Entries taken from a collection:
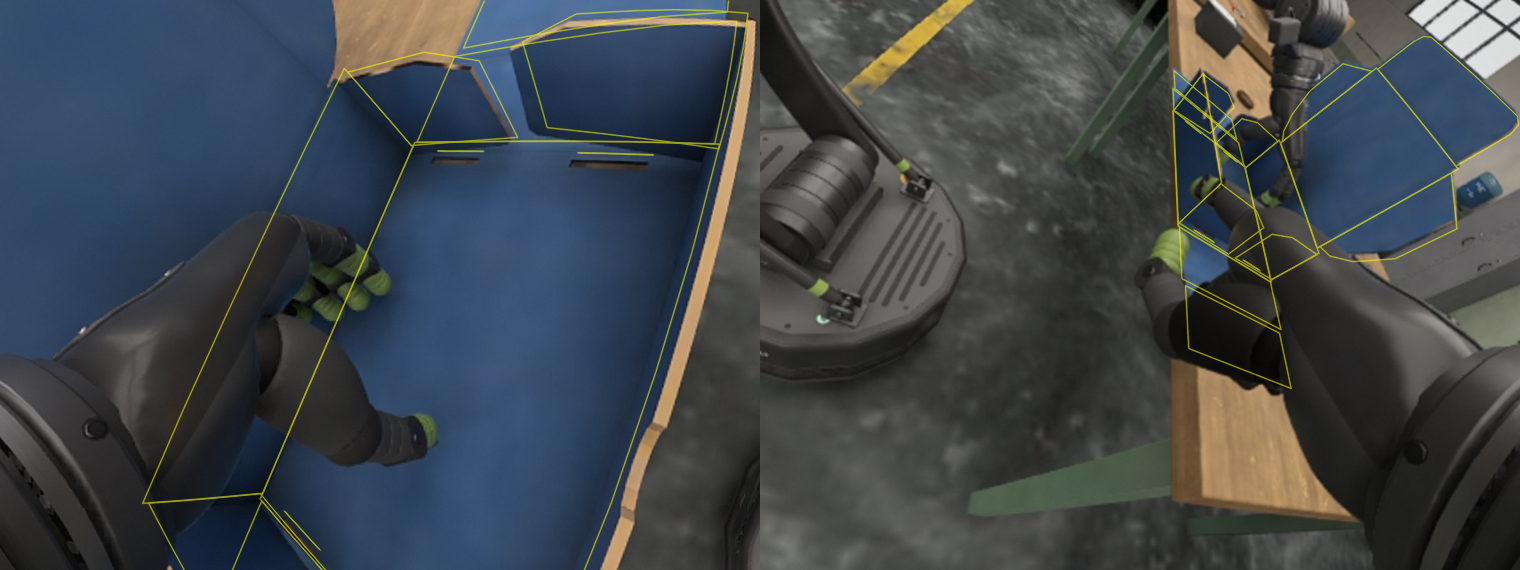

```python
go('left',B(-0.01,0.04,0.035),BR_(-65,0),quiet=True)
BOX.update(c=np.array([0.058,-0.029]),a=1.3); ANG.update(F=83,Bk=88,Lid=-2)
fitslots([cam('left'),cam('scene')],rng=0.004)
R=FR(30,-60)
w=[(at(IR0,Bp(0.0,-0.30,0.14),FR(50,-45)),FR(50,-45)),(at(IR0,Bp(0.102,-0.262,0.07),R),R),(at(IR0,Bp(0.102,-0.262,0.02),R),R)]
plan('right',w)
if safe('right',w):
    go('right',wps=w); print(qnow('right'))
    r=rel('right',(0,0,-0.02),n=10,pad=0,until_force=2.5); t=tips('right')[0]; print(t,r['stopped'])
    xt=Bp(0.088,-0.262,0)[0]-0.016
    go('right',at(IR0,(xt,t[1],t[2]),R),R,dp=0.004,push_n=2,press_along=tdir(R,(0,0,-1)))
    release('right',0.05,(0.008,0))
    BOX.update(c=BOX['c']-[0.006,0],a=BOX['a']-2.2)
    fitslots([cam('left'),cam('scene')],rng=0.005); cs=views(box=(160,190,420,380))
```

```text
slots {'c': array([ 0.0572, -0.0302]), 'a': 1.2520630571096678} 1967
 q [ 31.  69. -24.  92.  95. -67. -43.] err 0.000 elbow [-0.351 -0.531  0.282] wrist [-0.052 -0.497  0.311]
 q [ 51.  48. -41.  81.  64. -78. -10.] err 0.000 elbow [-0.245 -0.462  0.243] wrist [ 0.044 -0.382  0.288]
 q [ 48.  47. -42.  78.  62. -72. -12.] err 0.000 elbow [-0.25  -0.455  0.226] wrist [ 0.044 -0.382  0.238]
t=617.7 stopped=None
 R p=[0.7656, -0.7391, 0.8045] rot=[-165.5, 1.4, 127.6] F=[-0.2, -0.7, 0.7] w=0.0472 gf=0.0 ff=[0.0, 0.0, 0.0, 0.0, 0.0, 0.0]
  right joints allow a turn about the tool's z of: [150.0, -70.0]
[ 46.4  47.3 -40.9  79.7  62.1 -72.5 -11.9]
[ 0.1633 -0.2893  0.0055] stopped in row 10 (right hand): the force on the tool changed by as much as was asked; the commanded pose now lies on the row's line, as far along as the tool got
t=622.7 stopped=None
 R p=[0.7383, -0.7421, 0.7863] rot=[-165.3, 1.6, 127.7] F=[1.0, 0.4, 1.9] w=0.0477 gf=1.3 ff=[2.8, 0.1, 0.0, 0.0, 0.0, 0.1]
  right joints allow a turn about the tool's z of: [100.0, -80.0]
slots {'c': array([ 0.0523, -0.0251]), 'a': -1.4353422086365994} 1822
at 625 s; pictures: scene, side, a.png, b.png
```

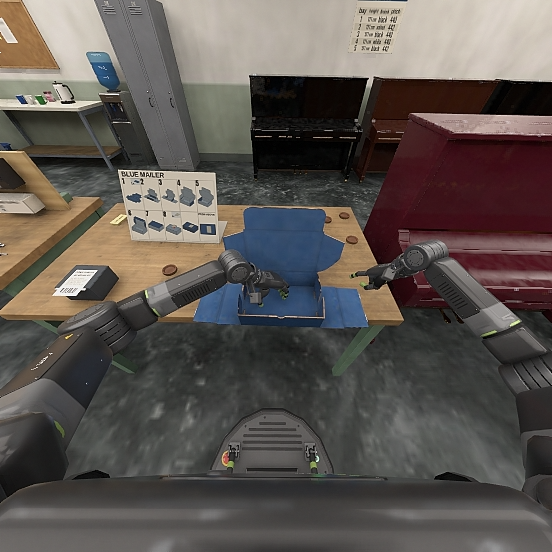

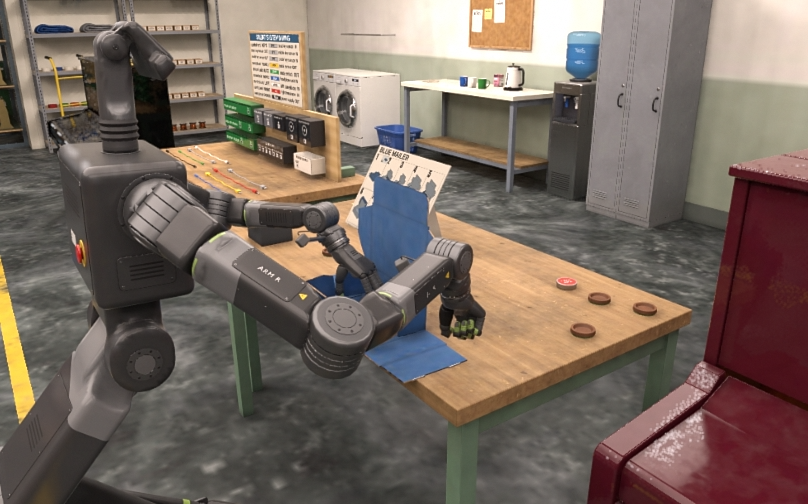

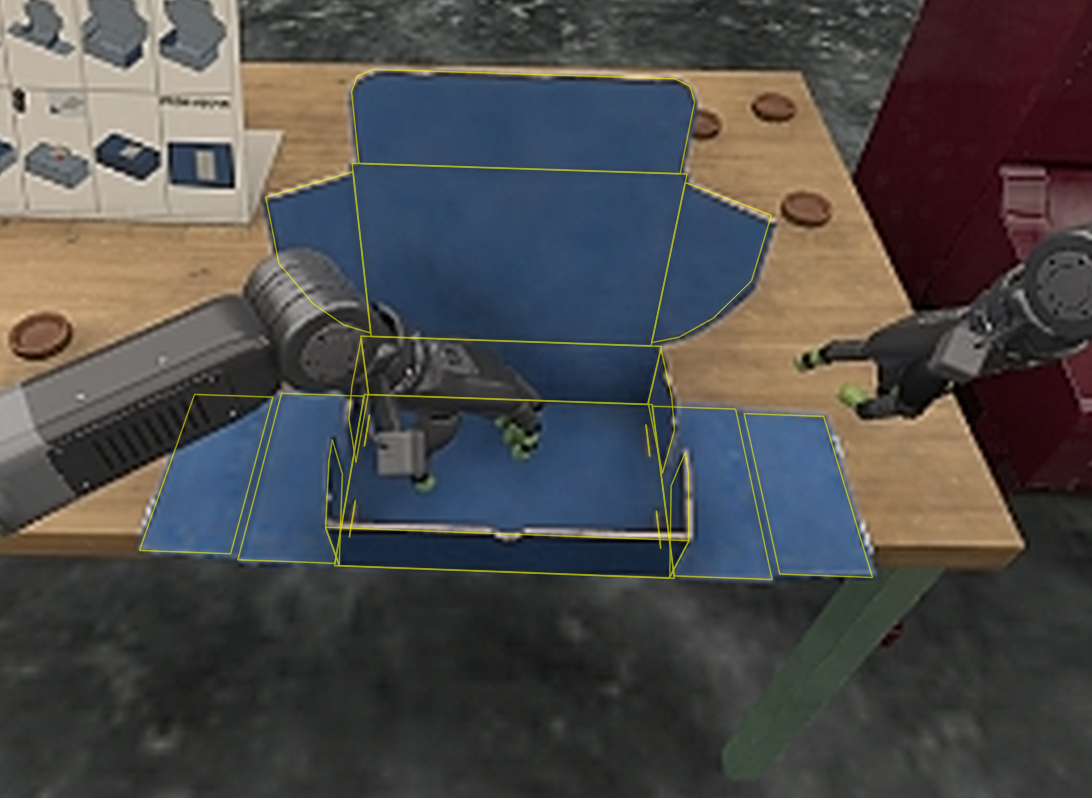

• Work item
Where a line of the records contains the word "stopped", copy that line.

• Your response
    r=rel('right',(0,0,-0.02),n=10,pad=0,until_force=2.5); t=tips('right')[0]; print(t,r['stopped'])
t=617.7 stopped=None
[ 0.1633 -0.2893  0.0055] stopped in row 10 (right hand): the force on the tool changed by as much as was asked; the commanded pose now lies on the row's line, as far along as the tool got
t=622.7 stopped=None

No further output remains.